Among the experts in the Kremlin orbit, the sanctions on the gas pipeline are seen in a rather pragmatic way.

"There are consequences for Russia," says Yulia Gryzenkova, from the Government-dependent Financial University, "but not only negative, but also positive, such as the reactivation of Russian production or the emergence of technologies."

The chairman of the Duma Energy Committee also sees these measures as a "double-edged sword."

"What doesn't kill makes us stronger," says MP Pavel Zavalny.

The Russian pipe laying ship 'Fortuna', last September near Wismar (Germany) OLIVER DENZER / Reuters

Ukraine and European security

Ukraine, a key country for the stability of Europe, with part of its territory devoured by Russia and a war fueled in the East, is a central point in the Nord Stream 2 controversy. The EU and the United States have invested billions of dollars there. Euros in foreign aid - and Washington also in military equipment - since the 2014 overthrow of pro-Russian Victor Yanukovich by a pro-democracy and pro-European citizens' movement.

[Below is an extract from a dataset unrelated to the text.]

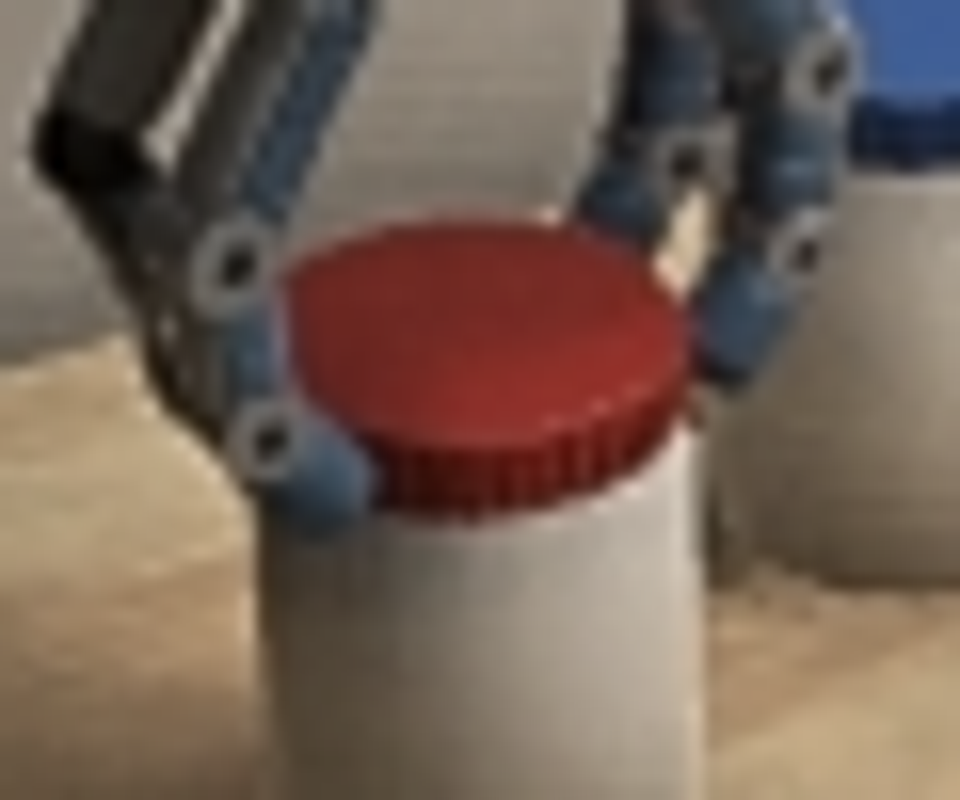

Now, with the new pipelines, which open other routes to Russian gas and bypass the eastern country, Ukraine would lose 2 billion dollars (about 1.7 billion euros) a year in gas transit rights.

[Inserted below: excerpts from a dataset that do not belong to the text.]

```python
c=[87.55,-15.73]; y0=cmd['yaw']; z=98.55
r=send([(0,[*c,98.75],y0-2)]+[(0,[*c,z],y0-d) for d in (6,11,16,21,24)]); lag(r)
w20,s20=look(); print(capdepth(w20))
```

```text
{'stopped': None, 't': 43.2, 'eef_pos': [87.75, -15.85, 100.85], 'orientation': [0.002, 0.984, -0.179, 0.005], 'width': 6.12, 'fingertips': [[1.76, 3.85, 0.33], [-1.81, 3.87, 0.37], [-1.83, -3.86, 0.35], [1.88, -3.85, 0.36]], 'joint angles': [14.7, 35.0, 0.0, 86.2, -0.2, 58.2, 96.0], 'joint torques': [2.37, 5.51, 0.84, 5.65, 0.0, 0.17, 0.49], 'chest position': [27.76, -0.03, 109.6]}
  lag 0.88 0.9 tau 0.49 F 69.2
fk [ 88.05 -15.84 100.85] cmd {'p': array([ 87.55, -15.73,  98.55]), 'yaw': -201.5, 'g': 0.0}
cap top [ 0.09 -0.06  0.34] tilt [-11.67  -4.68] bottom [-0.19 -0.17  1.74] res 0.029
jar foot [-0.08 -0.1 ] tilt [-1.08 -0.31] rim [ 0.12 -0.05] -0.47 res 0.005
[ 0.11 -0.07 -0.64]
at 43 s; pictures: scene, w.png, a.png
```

And this, says its foreign minister, Dmytro Kuleba, would amount to "an economic blow" from Russia to Ukraine "in the course of its seven-year military, economic, political and hybrid war."


In 2019, 40% of Gazprom shipments to Europe passed through Ukrainian territory.

And that year, the Russian gas company agreed to pay Ukraine some 2.4 billion euros in transit fee arrears and maintain the supply through its channels of 40 billion cubic meters of gas.


Nord Stream 2, Minister Kuleba considers, is "a threat" to security.

Not just from Ukraine, but from all over Europe, he says.

“Something that prevented the Kremlin from expanding its military aggression against Ukraine in 2014 was the Ukrainian strategic oil pipeline.

Russian President Vladimir Putin realized that a large-scale war throughout Ukraine could endanger the transit of Russian gas to Europe, ”the minister told this newspaper, reiterating that the new gas pipeline is moreover, “totally unnecessary”.

“The goal of building the Nord Stream 2 has never had anything to do with the energy market.

It is a geopolitical project ”, remarks Kuleba.


The United States is pushing for shipments through Ukraine to continue.

In fact, one of the proposals that flies over is to park the sanctions and impose them on Gazprom if it fails to comply with the agreement between Brussels, Kiev and Moscow, negotiated by German Chancellor Angela Merkel, in 2019, to maintain part of the gas flow to across Ukraine for five years.